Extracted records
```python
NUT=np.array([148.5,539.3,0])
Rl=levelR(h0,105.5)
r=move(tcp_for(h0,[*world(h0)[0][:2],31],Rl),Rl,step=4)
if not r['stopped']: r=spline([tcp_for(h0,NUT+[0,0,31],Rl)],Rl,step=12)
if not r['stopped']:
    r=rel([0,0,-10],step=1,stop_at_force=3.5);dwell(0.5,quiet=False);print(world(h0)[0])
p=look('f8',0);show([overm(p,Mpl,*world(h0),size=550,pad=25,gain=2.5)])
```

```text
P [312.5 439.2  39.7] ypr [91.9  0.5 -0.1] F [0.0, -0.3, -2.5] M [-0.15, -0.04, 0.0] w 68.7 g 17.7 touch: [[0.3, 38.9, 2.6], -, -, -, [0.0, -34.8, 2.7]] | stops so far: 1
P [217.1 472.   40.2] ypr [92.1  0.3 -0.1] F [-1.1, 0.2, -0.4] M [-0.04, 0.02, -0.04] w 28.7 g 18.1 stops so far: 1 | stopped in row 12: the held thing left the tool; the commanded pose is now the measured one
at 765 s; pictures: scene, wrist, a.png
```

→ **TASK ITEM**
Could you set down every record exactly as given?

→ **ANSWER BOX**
```python
NUT=np.array([148.5,539.3,0])
Rl=levelR(h0,105.5)
r=move(tcp_for(h0,[*world(h0)[0][:2],31],Rl),Rl,step=4)
if not r['stopped']: r=spline([tcp_for(h0,NUT+[0,0,31],Rl)],Rl,step=12)
if not r['stopped']:
    r=rel([0,0,-10],step=1,stop_at_force=3.5);dwell(0.5,quiet=False);print(world(h0)[0])
p=look('f8',0);show([overm(p,Mpl,*world(h0),size=550,pad=25,gain=2.5)])
```

```text
P [312.5 439.2  39.7] ypr [91.9  0.5 -0.1] F [0.0, -0.3, -2.5] M [-0.15, -0.04, 0.0] w 68.7 g 17.7 touch: [[0.3, 38.9, 2.6], -, -, -, [0.0, -34.8, 2.7]] | stops so far: 1
P [217.1 472.   40.2] ypr [92.1  0.3 -0.1] F [-1.1, 0.2, -0.4] M [-0.04, 0.02, -0.04] w 28.7 g 18.1 stops so far: 1 | stopped in row 12: the held thing left the tool; the commanded pose is now the measured one
at 765 s; pictures: scene, wrist, a.png
```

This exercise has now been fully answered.